Her multi-faceted analysis drew on several important influencers of modern thinking and the ideologies and theories they’ve perpetuated. Among these were theoretical physicist John Wheeler—a student of Niels Bohr, a founding father of quantum mechanics. A mentor to most early quantum computing pioneers, Wheeler was instrumental in connecting physics, history, and funding. He worked on the Manhattan Project and hydrogen bomb, coined the term “black hole”; and developed the concept of a “participatory universe”. At the other end of the spectrum, Glickman highlighted Gordon Moore, co-founder of Intel Corporation and the creator of Moore’s Law—which is an observation, rather than a law of physics. In planting the notion that the number of transistors in an integrated circuit doubles roughly every two years, he provided a template for tech inevitability (designed to increased sales).

Returning to today, and why the history-of-science narrative matters, Glickman noted that the thinking fostered by Wheeler and others is still applied.

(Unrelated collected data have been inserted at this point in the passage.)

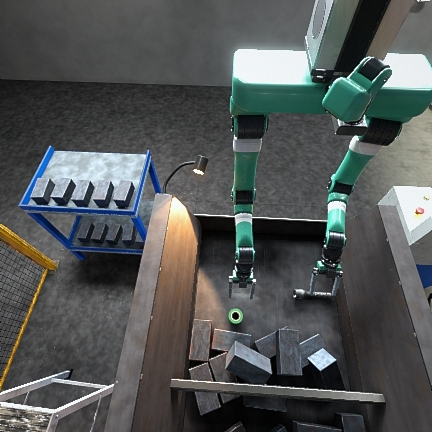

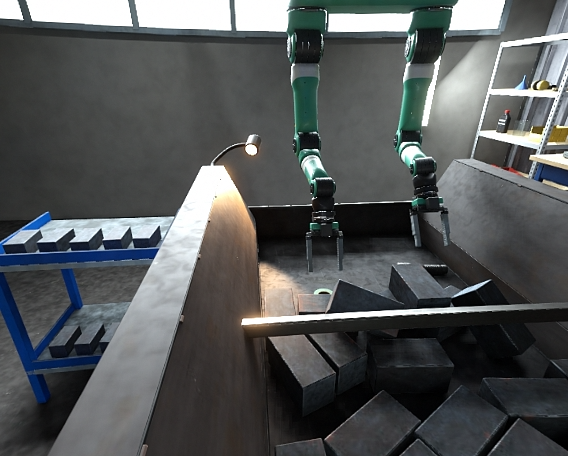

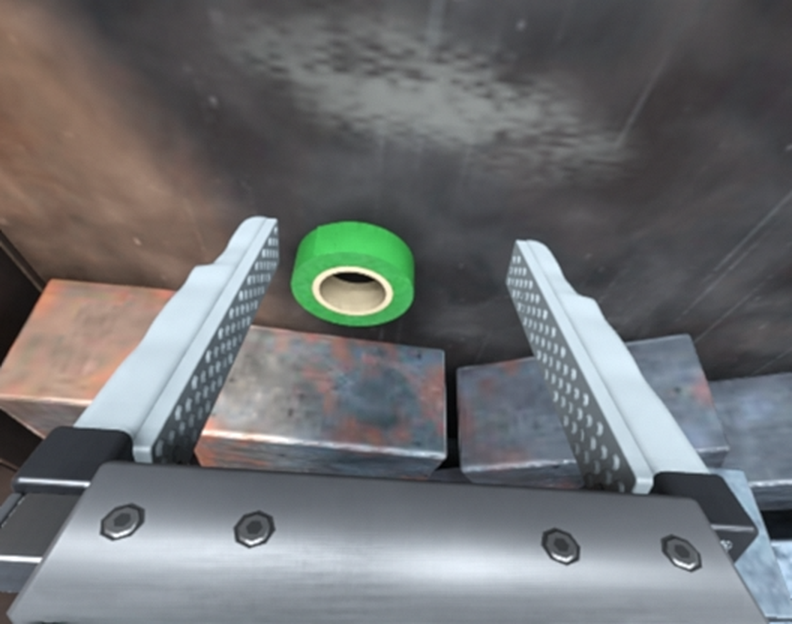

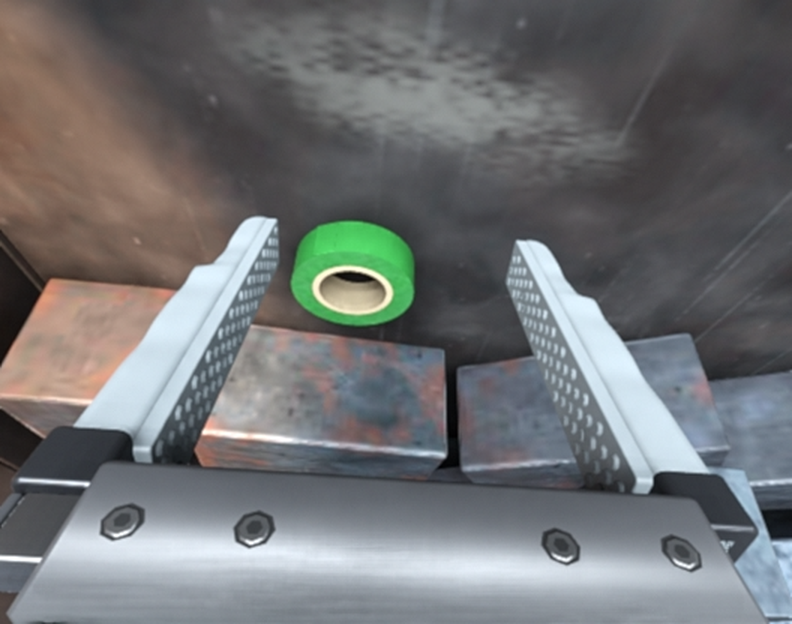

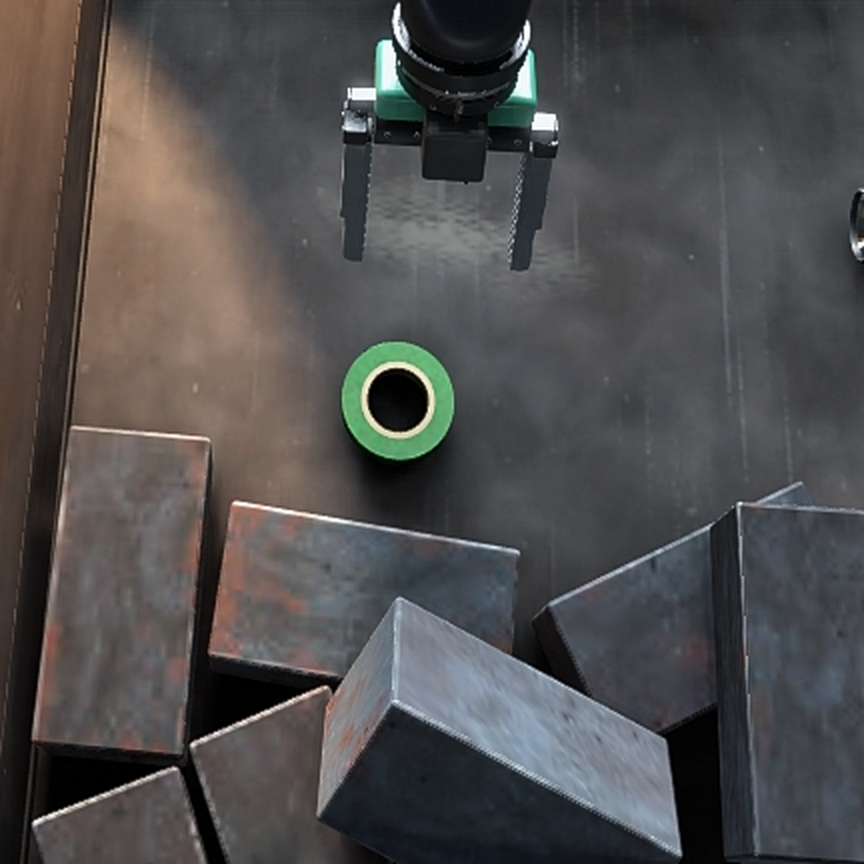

AI attracts funding using the same “inevitable progress” narrative; biotech promises revolutionary breakthroughs; and nuclear energy is positioned as the future. Each field creates a narrative around discovering or developing something world-historical, so that it isn’t questioned but keeps the funding flowing to ensure that the prediction bears out.

Impartiality Matters

Glickman left the audience with much to consider, in the knowledge that a great deal of what is assumed to be inevitable about technological progress is actually a carefully constructed narrative that serves the interests of those who created it. The danger is one of a growing divide between what scientists tell the public and policymakers and what they themselves understand to be their technology’s limits, she warned. That is, when policies are made, and funding allocated, based on hype—not necessarily based on what works. 

Following the lecture, scholars discussed the evolving landscape of quantum development during a Q&A session moderated by Professor Nelson. Glickman, Nelson, and audience members considered the possibility that the narrative-funding link has become so entrenched that understanding it may not be enough to influence a change. 

The lecture’s main theme and discussion points serve as a reminder of the importance of maintaining a healthy skepticism in the face of “inevitability” narratives linked to technology, and of questioning who benefits from that positioning--and the implication that there is no alternative may be a deliberate deflection from other realities. 

Too often, funding follows stories rather than capabilities. The past is used to make certain futures seem destined, and control of historical narrative is control of funding and policy. The likelihood is that other technological futures are possible, albeit rendered invisible by dominant narratives. Being aware of this, and paying attention to the widening gap between hype and reality, in quantum information science and other emerging fields, is critical.